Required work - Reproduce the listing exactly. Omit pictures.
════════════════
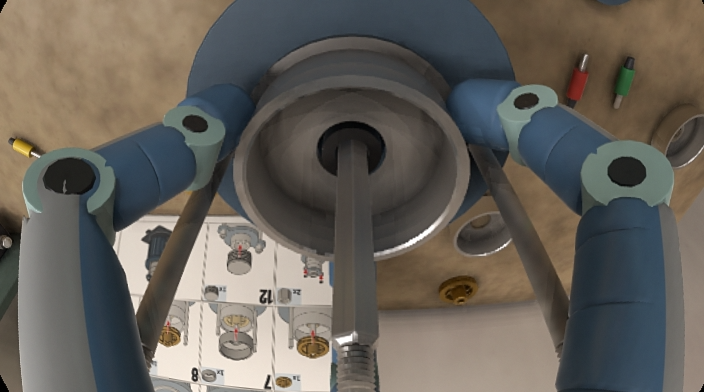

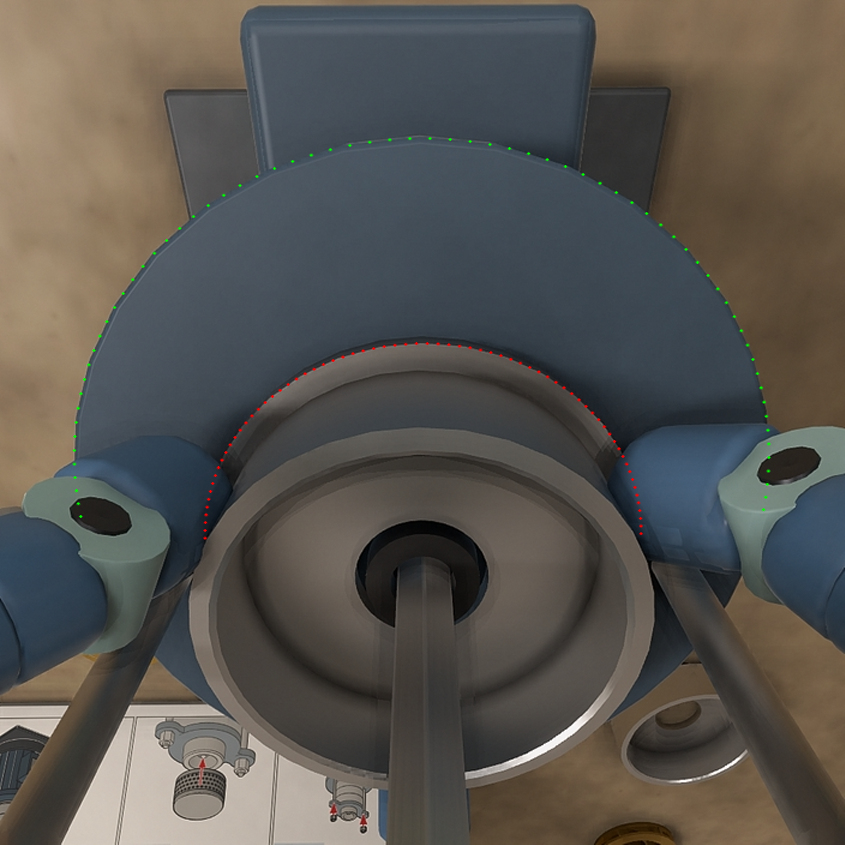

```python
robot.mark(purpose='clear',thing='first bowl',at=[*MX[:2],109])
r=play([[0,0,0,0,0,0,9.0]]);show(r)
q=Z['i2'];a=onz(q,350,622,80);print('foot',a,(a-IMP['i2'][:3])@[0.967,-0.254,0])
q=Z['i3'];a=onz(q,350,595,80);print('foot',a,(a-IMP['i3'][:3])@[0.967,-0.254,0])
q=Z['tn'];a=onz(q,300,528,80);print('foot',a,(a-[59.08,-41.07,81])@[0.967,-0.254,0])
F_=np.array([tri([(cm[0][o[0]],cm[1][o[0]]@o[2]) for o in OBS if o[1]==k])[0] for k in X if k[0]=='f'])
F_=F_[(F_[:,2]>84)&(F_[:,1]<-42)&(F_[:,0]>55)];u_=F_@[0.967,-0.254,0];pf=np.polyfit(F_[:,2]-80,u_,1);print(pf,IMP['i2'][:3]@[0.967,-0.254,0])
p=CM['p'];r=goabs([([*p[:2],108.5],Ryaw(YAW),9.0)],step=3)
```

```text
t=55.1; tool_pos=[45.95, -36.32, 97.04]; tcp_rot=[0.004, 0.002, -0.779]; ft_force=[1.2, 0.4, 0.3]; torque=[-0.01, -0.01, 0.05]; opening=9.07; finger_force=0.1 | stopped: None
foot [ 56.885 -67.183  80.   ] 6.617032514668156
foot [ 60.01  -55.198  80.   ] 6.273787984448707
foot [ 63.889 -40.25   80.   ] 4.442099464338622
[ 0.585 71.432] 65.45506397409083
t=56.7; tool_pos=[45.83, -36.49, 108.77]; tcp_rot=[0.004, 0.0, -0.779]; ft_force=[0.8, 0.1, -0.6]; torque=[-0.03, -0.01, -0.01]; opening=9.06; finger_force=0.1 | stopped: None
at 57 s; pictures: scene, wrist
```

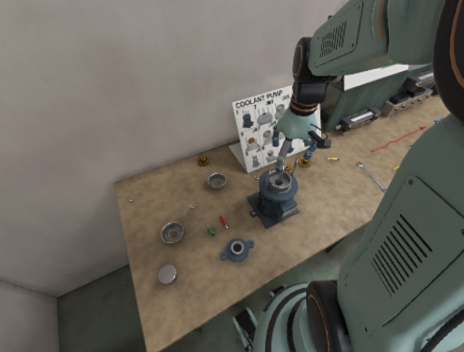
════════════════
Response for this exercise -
```python
robot.mark(purpose='clear',thing='first bowl',at=[*MX[:2],109])
r=play([[0,0,0,0,0,0,9.0]]);show(r)
q=Z['i2'];a=onz(q,350,622,80);print('foot',a,(a-IMP['i2'][:3])@[0.967,-0.254,0])
q=Z['i3'];a=onz(q,350,595,80);print('foot',a,(a-IMP['i3'][:3])@[0.967,-0.254,0])
q=Z['tn'];a=onz(q,300,528,80);print('foot',a,(a-[59.08,-41.07,81])@[0.967,-0.254,0])
F_=np.array([tri([(cm[0][o[0]],cm[1][o[0]]@o[2]) for o in OBS if o[1]==k])[0] for k in X if k[0]=='f'])
F_=F_[(F_[:,2]>84)&(F_[:,1]<-42)&(F_[:,0]>55)];u_=F_@[0.967,-0.254,0];pf=np.polyfit(F_[:,2]-80,u_,1);print(pf,IMP['i2'][:3]@[0.967,-0.254,0])
p=CM['p'];r=goabs([([*p[:2],108.5],Ryaw(YAW),9.0)],step=3)
```

```text
t=55.1; tool_pos=[45.95, -36.32, 97.04]; tcp_rot=[0.004, 0.002, -0.779]; ft_force=[1.2, 0.4, 0.3]; torque=[-0.01, -0.01, 0.05]; opening=9.07; finger_force=0.1 | stopped: None
foot [ 56.885 -67.183  80.   ] 6.617032514668156
foot [ 60.01  -55.198  80.   ] 6.273787984448707
foot [ 63.889 -40.25   80.   ] 4.442099464338622
[ 0.585 71.432] 65.45506397409083
t=56.7; tool_pos=[45.83, -36.49, 108.77]; tcp_rot=[0.004, 0.0, -0.779]; ft_force=[0.8, 0.1, -0.6]; torque=[-0.03, -0.01, -0.01]; opening=9.06; finger_force=0.1 | stopped: None
at 57 s; pictures: scene, wrist
```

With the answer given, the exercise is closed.